El uniforme de el Verraco estaba hecho trizas después del paso por las alambradas. Cuando el teniente se hubo cansado del campo de maniobras, había proseguido el ejercicio en el picadero, donde el Verraco había sido obligado a avanzar a saltos. Pero esto aún no era bastante para el teniente Von Breckendorf. Había ordenado a el Verraco que se presentara al cabo de diez minutos con equipo de campaña y máscara de gas, y después le había obligado a dar treinta y seis vueltas a la pista del picadero, corriendo junto al caballo. Todo el tiempo el Verraco había sentido la punta de la bota del teniente junto a su hombro. Estaba a punto de desmayarse, cuando, por fin, se pudo retirar.

El teniente había dicho, sonriendo:

– Volveremos a vernos, Stabsfeldwebel.

El Verraco lo esperaba con todo su corazón. Cada mañana, examinaba febrilmente la documentación de la noche, para ver si había un prisionero llamado Hans Graf von Breckendorf. Apenas podía soportar la decepción cuando no lo encontraba. Formulaba votos para que su deseo se realizara. Ignoraba que Von Breckendorf había muerto, hacía más de un año, en Sebastopol, al frente de su batería.
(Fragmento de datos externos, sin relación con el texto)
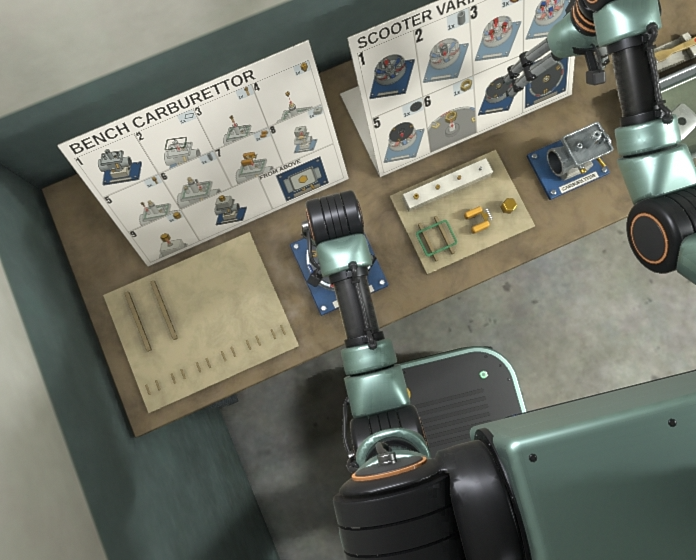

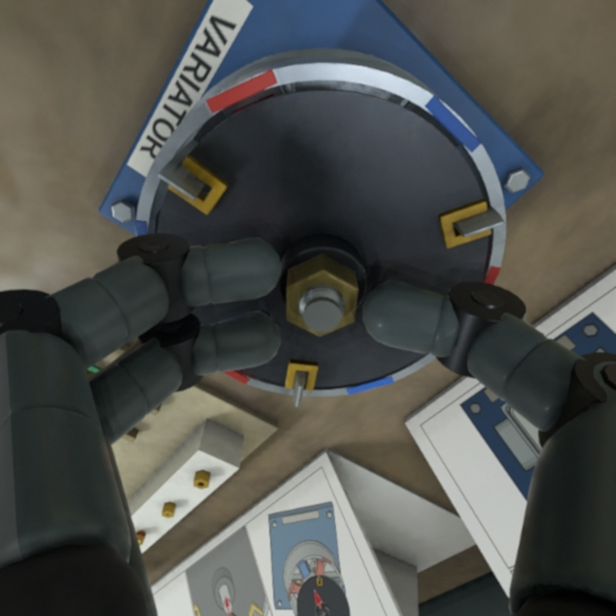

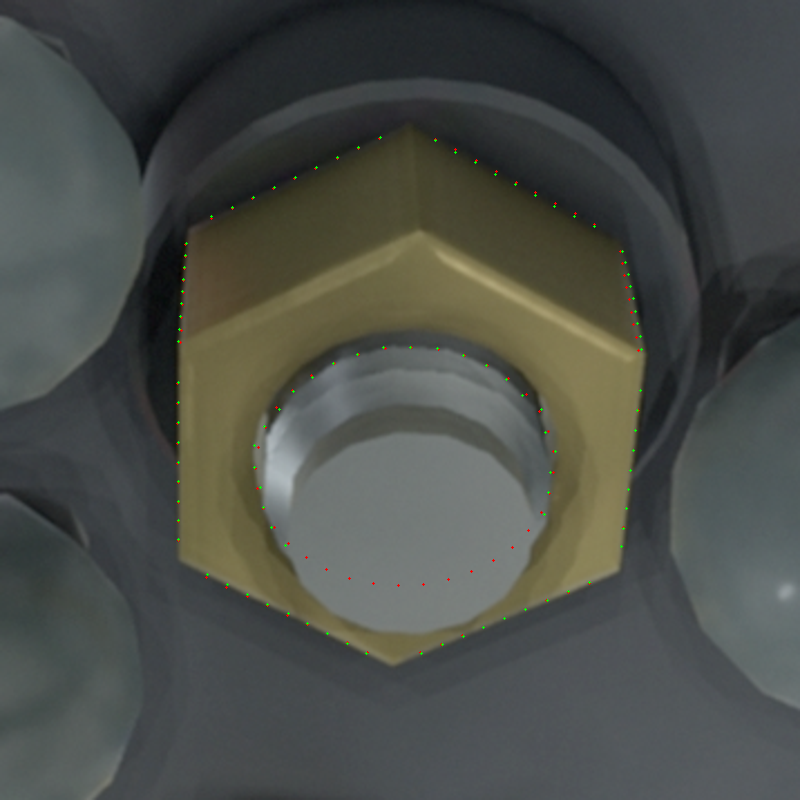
Ocurrió una mañana, temprano. La batería recibió la orden de cambiar de posición. Debía seguir el avance de la Infantería. El teniente Von Breckendorf montaba aún el mismo caballo tordo. Sacó el sable de la funda, lo agitó sobre su cabeza y, en pie sobre los estribos, gritó a sus hombres, corpulentos y forzudos campesinos de las llanuras sajonas:

– ¡Batería, adelante, al galope!

Los conductores fustigaban los caballos, mientras que los artilleros se aferraban al avantrén.

El teniente estaba radiante. Le encantaba aquello. Ya sólo le faltaba aplastar a unos cuantos rusos. Con preferencia, rusos desarmados.

Cayó exactamente como su padre, que había sido capitán de Caballería en el 2.° Regimiento de Húsares y había muerto en septiembre de 1918, en el curso de una acción de Caballería, en Signy-l’Abbaye. También él montaba un caballo tordo, a la cabeza de su escuadrón. Todos los varones de la familia Von Breckendorf eran oficiales de Caballería. Naturalmente, húsares en tiempos del emperador. Pero, desdichadamente, el teniente Ulrich Graf von Breckendorf había sido adscrito a la Artillería, en el 22.° Regimiento. Allí consiguió una fama halagadora gracias a sus hazañas ecuestres. Pero la tradición militar quería que muriese a lomos de un caballo tordo. Aún vivió dos horas y media después de haber sido herido, y comprobó, sorprendido, que morir era infinitamente desagradable. Dejaba un hijo de tres años, a quien se educaba según las tradiciones familiares. Le estaba prohibido llorar a su padre. Cada domingo le llevaban a la iglesia, vestido con el uniforme azul de los húsares, y era saludado respetuosamente por todos los habitantes del poblado, que consideraban a la familia del conde como la representante de Dios en el pueblo. Llamaban al niño «señor conde». El pobre pequeño sudaba como un cerdo asado bajo el casquete de pelo y el uniforme bordeado de pieles, el uniforme de gala de los húsares.